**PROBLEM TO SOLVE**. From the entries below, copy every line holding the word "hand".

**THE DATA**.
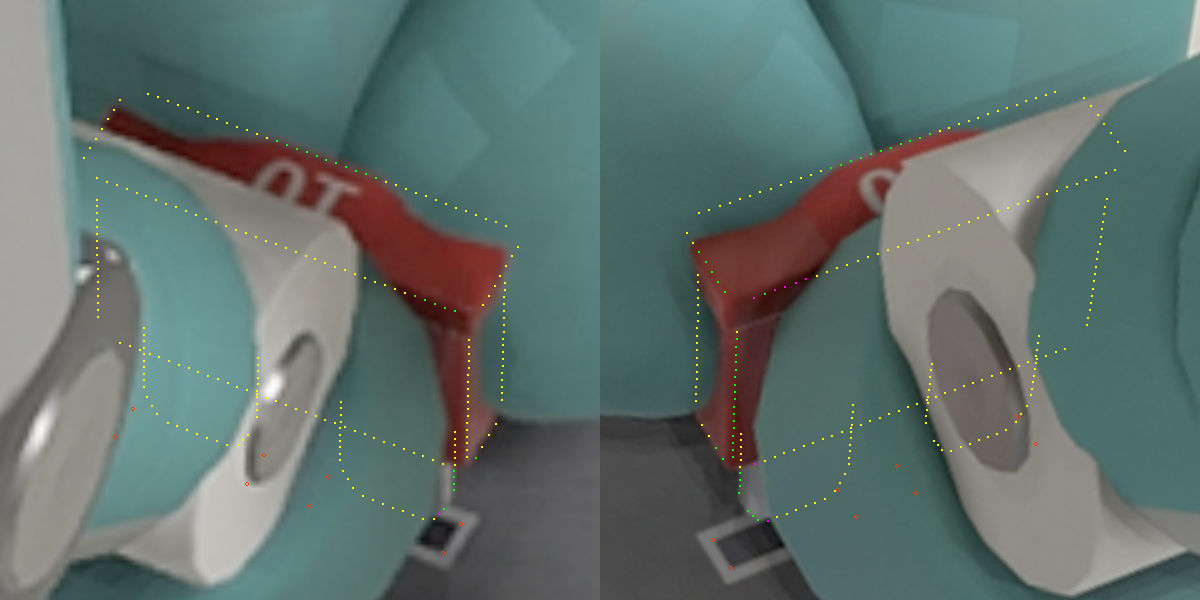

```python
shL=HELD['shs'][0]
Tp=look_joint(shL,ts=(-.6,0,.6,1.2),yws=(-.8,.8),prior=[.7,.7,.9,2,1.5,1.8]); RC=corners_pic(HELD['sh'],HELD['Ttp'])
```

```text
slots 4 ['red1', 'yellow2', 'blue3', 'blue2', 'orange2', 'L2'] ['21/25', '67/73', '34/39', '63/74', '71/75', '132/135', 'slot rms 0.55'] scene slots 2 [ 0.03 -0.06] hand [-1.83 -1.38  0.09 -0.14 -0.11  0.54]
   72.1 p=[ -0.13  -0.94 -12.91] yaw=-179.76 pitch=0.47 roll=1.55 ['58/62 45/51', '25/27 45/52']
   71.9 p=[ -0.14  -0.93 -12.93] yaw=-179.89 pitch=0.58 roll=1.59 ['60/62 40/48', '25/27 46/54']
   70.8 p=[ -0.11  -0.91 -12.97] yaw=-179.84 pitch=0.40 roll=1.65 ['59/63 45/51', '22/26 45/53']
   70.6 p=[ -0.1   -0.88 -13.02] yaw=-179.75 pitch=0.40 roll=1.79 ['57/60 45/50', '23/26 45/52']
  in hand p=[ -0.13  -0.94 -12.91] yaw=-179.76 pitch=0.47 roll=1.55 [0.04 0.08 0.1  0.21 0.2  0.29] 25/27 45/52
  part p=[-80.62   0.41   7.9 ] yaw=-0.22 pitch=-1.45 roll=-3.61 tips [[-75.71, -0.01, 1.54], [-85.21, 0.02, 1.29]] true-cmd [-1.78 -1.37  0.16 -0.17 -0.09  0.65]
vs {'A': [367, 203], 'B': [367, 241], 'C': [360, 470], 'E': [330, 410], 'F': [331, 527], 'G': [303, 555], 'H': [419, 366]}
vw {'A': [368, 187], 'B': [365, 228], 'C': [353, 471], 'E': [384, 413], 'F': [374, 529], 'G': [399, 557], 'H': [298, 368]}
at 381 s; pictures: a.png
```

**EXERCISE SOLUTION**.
slots 4 ['red1', 'yellow2', 'blue3', 'blue2', 'orange2', 'L2'] ['21/25', '67/73', '34/39', '63/74', '71/75', '132/135', 'slot rms 0.55'] scene slots 2 [ 0.03 -0.06] hand [-1.83 -1.38  0.09 -0.14 -0.11  0.54]
  in hand p=[ -0.13  -0.94 -12.91] yaw=-179.76 pitch=0.47 roll=1.55 [0.04 0.08 0.1  0.21 0.2  0.29] 25/27 45/52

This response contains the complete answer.